Adoption
me b zola (17,716 posts)
Another adoptee commits suicide: Fashion designer L'Wren Scott,girlfriend of Mick Jagger, found dea
http://news.msn.com/pop-culture/fashion-designer-and-mick-jagger-girlfriend-lwren-scott-found-dead-in-ny
Although we only hear about the famous, adoptees are four times a higher risk for suicide.
Let's stop there for a second and consider the intent of this statement.
Since adoptees are at higher risk the message is: adoption should be a last resort.
Am I missing some other meaning?
Okay, so let's take that same conclusion and apply it here:
Transgender study looks at 'exceptionally high' suicide-attempt rate
January 28, 2014|By Emily Alpert Reyes
A whopping 41% of people who are transgender or gender-nonconforming have attempted suicide sometime in their lives, nearly nine times the national average, according to a sweeping survey released three years ago.

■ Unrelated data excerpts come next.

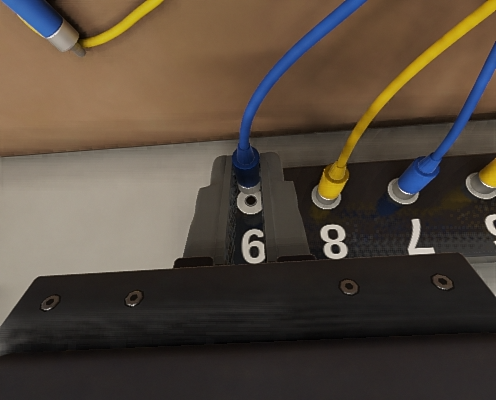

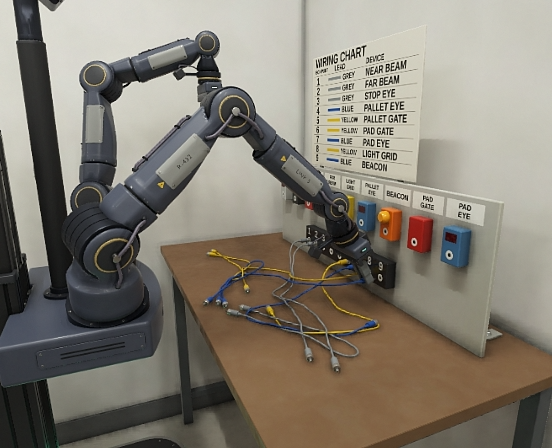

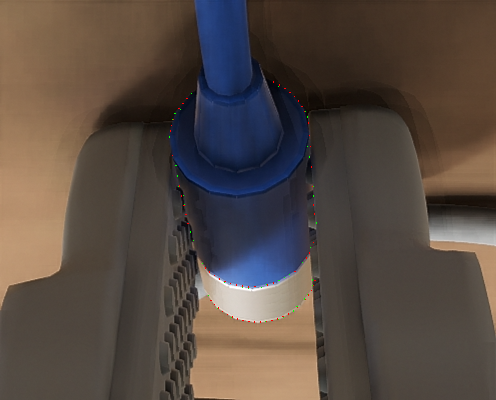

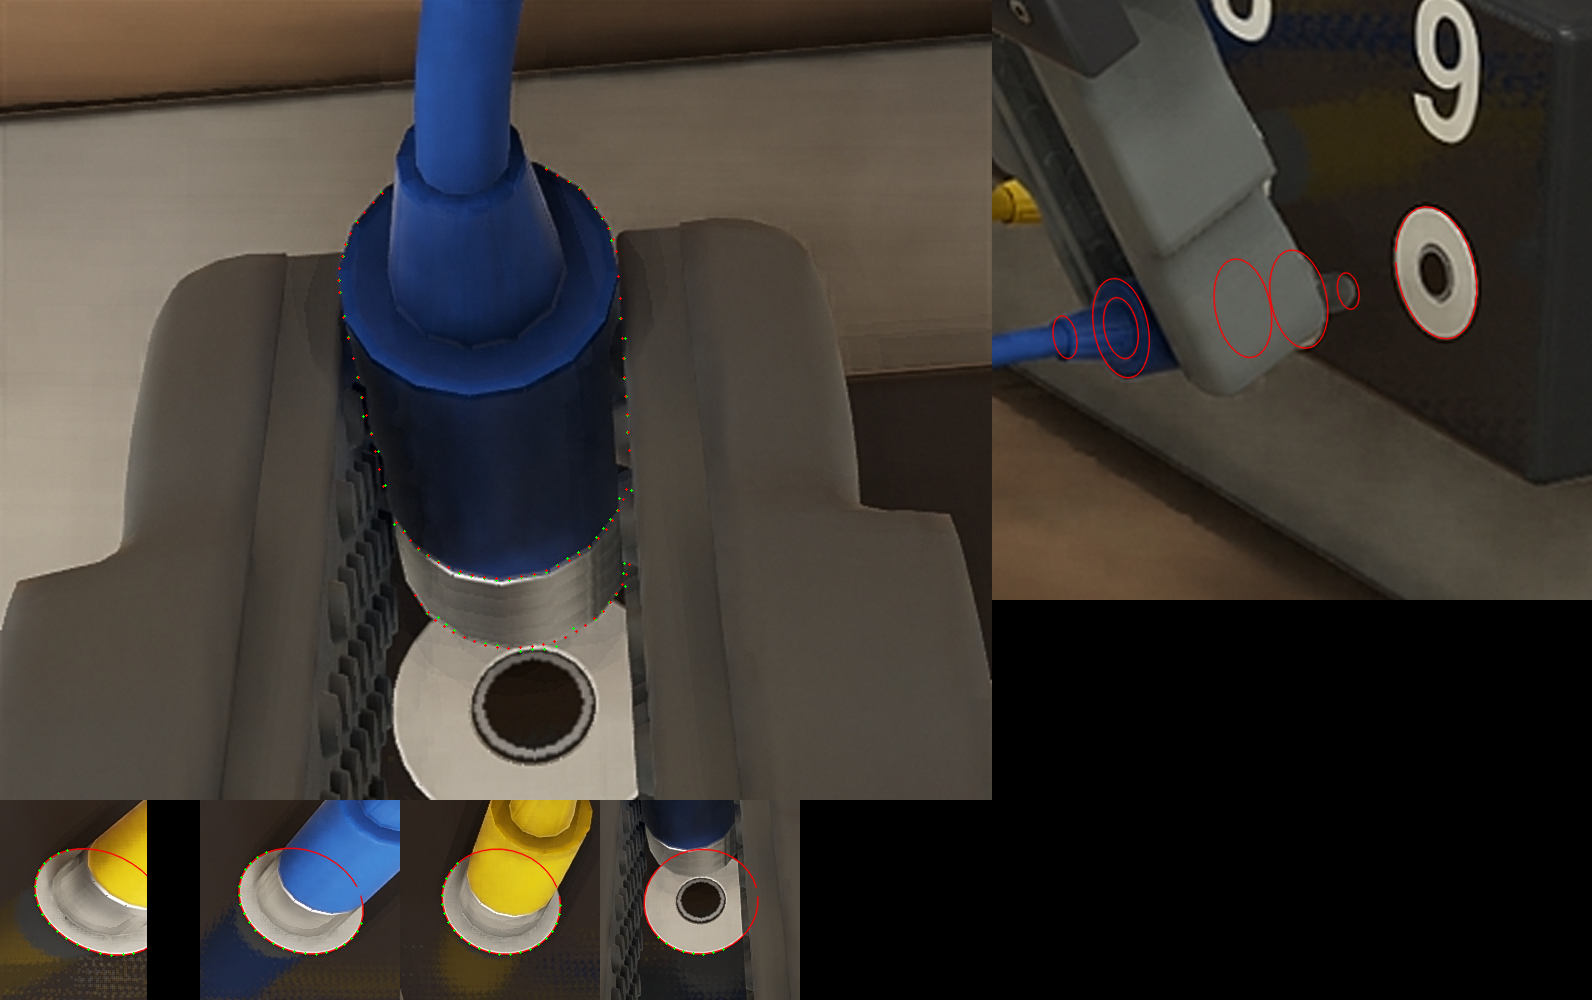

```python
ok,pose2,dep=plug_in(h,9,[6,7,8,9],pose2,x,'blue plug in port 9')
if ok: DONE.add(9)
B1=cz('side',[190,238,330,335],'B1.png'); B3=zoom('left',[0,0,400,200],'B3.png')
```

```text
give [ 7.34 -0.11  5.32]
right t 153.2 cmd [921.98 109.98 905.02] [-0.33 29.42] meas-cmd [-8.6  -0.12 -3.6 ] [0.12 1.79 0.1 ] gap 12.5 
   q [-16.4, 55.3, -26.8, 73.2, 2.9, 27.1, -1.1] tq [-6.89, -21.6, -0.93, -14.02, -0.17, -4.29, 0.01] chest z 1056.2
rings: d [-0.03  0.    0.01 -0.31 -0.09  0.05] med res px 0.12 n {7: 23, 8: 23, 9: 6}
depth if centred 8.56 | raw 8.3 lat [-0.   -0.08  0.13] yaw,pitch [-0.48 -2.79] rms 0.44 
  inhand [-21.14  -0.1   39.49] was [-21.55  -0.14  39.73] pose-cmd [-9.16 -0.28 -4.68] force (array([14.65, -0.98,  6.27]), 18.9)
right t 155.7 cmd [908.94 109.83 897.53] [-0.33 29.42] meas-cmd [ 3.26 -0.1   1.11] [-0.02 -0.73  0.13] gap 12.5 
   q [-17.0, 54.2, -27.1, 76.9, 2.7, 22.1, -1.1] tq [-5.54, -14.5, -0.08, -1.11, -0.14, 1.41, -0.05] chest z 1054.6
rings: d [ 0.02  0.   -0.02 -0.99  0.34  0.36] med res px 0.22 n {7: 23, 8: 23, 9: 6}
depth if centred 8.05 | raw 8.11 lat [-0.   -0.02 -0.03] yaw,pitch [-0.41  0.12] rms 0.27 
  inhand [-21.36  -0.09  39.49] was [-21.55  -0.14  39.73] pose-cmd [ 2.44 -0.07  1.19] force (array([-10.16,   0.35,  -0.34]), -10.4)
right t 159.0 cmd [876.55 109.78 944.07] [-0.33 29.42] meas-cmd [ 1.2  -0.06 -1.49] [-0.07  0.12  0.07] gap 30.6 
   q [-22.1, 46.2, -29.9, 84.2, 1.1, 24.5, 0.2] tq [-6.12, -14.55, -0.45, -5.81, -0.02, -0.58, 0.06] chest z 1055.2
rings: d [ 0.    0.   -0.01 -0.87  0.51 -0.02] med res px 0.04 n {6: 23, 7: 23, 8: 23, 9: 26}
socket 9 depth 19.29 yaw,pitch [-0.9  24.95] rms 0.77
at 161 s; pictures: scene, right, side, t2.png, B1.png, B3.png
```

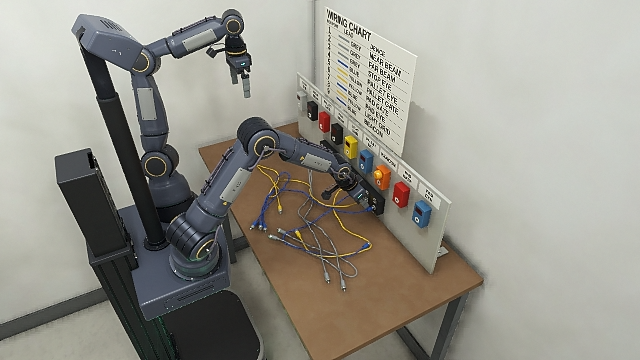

http://articles.latimes.com/2014/jan/28/local/la-me-ln-suicide-attempts-alarming-transgender-20140127One would not even dare to post this article in that thread because the outcry before the ban hammer would melt the internet.
But then the OP posts a news article then this graphic:
marshall (6,408 posts)
5. Obama and Clinton are two happy and successful adoptees
Both adopted by stepfathers who were also the fathers of their half siblings. They had struggles, but both turned out great!
Well...
...but we get what you're saying.
Your fellow proglodytes, however:
pnwmom (51,307 posts)
10. They are in a completely different position because they never lost their mothers.
They grew up knowing they were loved by a biological parent.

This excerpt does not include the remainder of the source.